Germany offers $15bn to property owners cutting carbon emissions

Germany pollution

 

Bloomberg

Chancellor Angela Merkel’s government is offering home and factory owners at least €13 billion ($14.8 billion) in loans and subsidies over the next four years to reduce the carbon emitted from their properties.
The money, earmarked in the mid-term federal budget plan, will be disbursed to property owners who sign up to programs to cut power and heat consumption, said the Economy and Energy Ministry in Berlin.

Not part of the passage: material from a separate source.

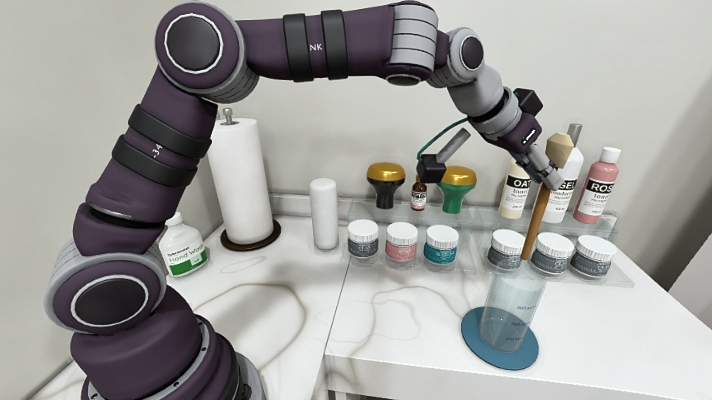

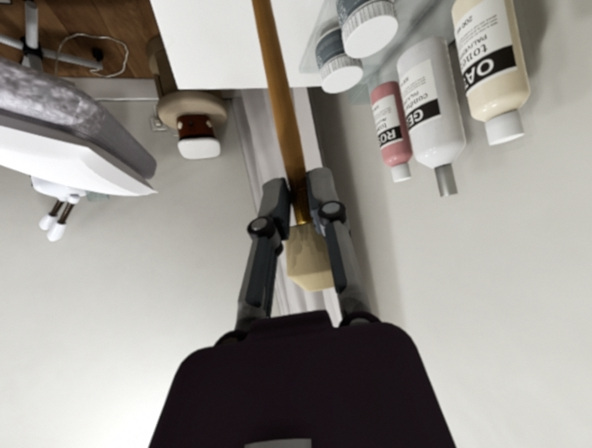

About 8 billion euros of the allocation are being offered in programs run by the Frankfurt-based KfW development bank Frankfurt, it said.

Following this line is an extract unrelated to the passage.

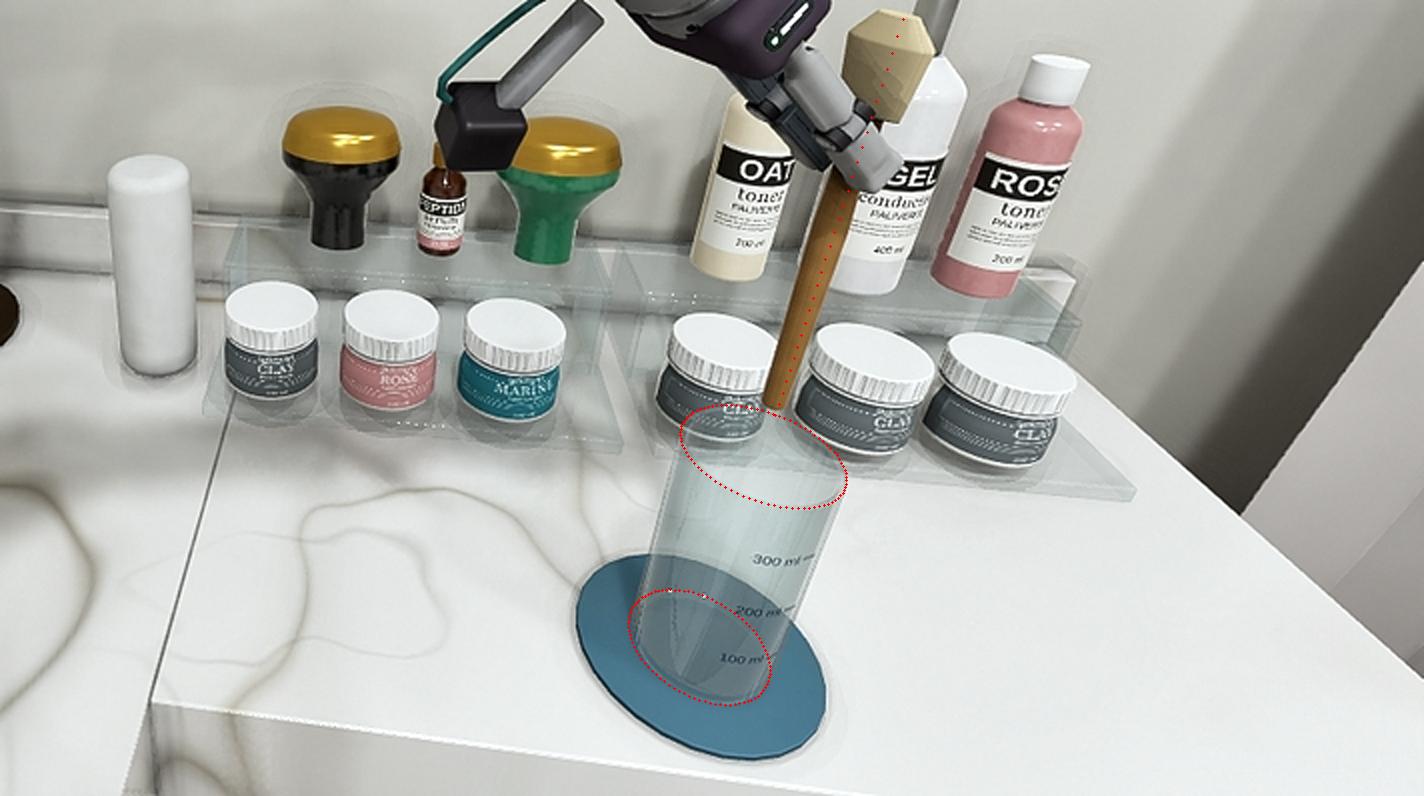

Germany, Europe’s biggest emitter of carbon dioxide, is struggling to reach its target of cutting greenhouse gas emissions 40 percent by 2020 compared with 1990 levels. It notched a reduction of 27 percent by last year with sectors including heat efficiency, transport and farming lagging behind. About 30 percent of Germany’s carbon dioxide output comes from heating buildings, according to the ministry.

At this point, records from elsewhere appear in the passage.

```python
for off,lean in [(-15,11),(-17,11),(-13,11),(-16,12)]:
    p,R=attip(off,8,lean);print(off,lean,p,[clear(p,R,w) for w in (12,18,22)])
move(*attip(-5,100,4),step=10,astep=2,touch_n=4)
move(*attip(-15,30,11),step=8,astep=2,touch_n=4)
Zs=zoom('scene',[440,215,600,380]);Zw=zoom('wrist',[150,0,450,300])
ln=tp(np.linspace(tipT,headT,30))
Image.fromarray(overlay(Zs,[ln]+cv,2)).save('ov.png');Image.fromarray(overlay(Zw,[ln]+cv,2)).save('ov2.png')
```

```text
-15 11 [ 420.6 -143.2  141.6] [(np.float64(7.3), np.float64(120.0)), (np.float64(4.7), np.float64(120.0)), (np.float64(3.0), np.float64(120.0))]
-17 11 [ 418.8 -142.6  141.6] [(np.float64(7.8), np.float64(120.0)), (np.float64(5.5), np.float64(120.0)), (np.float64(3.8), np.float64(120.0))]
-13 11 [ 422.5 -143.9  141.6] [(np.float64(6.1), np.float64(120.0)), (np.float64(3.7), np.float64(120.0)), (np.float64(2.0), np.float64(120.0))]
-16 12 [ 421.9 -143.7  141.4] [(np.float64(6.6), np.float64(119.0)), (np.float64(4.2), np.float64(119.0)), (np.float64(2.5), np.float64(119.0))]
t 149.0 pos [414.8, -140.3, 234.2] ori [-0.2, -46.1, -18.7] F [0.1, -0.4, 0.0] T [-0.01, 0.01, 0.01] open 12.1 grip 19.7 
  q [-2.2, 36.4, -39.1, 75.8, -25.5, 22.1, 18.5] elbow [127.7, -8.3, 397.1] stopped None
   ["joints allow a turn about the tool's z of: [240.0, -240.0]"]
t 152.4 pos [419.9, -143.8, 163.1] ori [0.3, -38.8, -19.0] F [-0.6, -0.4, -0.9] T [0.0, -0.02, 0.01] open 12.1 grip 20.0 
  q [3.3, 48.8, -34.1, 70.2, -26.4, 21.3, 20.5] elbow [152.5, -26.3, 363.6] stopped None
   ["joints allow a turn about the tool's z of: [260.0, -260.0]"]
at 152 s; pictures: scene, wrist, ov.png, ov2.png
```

“The cleanest and cheapest energy is the one you don’t use at all,” Economy and Energy Minister Sigmar Gabriel said to reporters today in Berlin. “Expanding renewable energy alone won’t realize the climate protection goals of energy policy.”
Merkel’s government is aiming to fine tune the surging growth in wind and solar energy, which has caused difficulties for transmission networks as power-grid upgrades drag on. Auctions for clean power will be introduced from 2017, tapering commitments made during two decades of guaranteed payment programs. Subsidies have been credited with making German power the second most costly in Europe after Denmark.